First Person | Spring 2022 Issue

A Day at the Races

Teaching the kids to gamble

By Jon Regardie

THE 2018 KENTUCKY DERBY presented a conflict: What’s known as “the most exciting two minutes in sports” was taking place on the afternoon of my 11-year-old’s birthday party, and I wanted to watch the race.

Believing that when life hands you lemons, you make a gambling opportunity, I called all 10 kids into the living room and slapped $10 on the coffee table. I instructed each of them to pick two horses in the 20-thoroughbred field, and the winner would get the cash. Five minutes later, children who had never watched a horse race were screaming at the TV screen. I’ll never forget sweet, red-haired Maggie wearing a fiery expression and yelling “Go, Free Drop Billllllllly!” But a horse named Justify crossed the wire first, and it was Meha who crowed as she pocketed the $10.

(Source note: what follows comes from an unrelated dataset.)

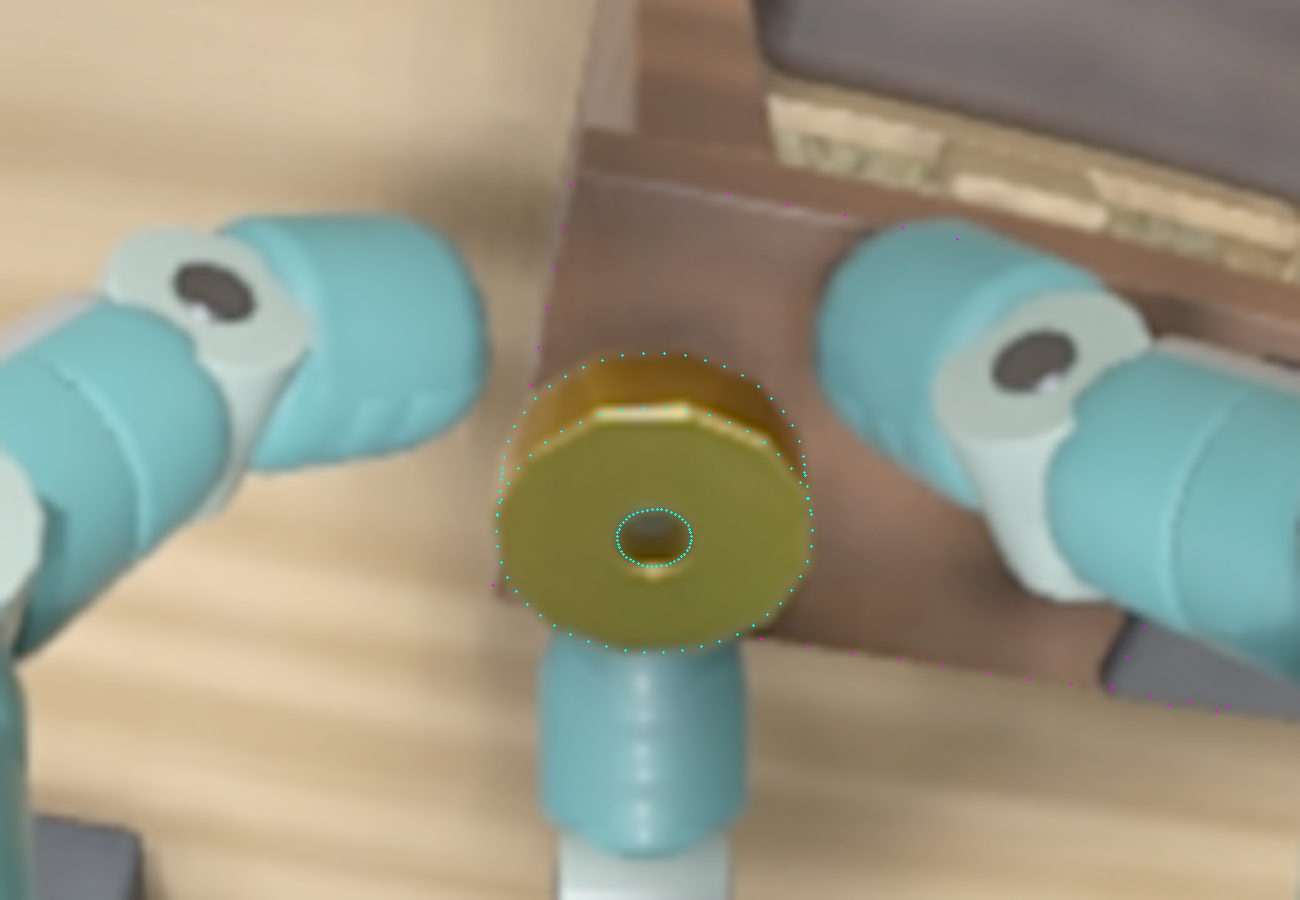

I enjoy horse racing and adore an afternoon at the track, particularly if it’s Santa Anita Park, with the San Gabriel Mountains majestic in the back- ground. My father took me to the Laurel Park race course in Maryland when I was young, and I have done the same with my kids, pairing an afternoon of equine entertainment and ice cream cones with instructions on parimutuel betting. I give each youngster $2 a race to wager, often with surprising results. When we visited Santa Anita before the pandemic, my oldest perused the Daily Racing Form, seeking to decipher the hieroglyphics of split times and weight allowances, and picked near favorites, hoping to make a slight profit.

My youngest, however, would throw his $2 on the long shot every race.

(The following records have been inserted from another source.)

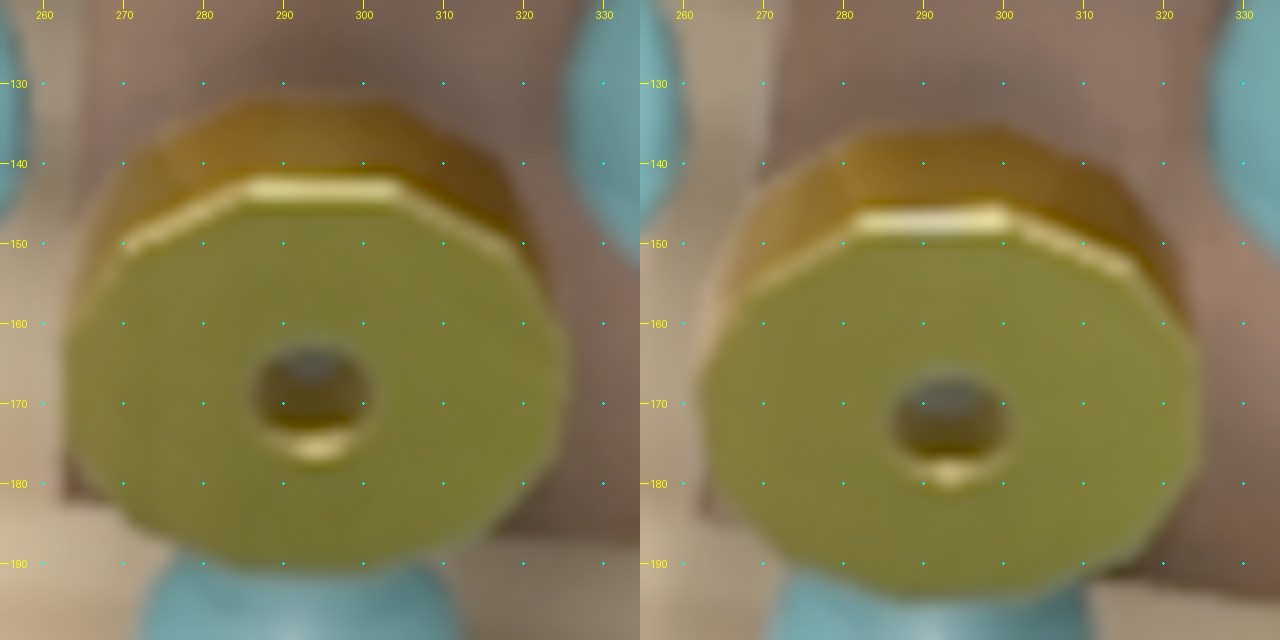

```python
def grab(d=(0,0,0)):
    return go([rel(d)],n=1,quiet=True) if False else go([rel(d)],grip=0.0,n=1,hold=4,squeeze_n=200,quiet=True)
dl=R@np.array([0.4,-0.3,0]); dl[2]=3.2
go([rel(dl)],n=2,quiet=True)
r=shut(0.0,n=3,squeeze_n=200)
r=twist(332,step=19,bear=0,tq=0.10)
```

I tried to reason with him. “The horse has 50- to-1 odds,” I said. “He’ll probably come in last.”

To which my son countered, “But if he wins, I get $100.”

And, well, that was not wrong.

To be clear, I’m no grizzled gambler. The track is only about a once-a-year occurrence for us, and I know just enough to be stupid. I’ll read the Racing Form, searching for a horse with high odds who ran strong recently, or who has dropped in class seeking easier competition. I regularly skip simple bets in favor of trying to peg exotics with bigger payouts, combining my wagers in a trifecta box to nail the exact first, second and third place finishers.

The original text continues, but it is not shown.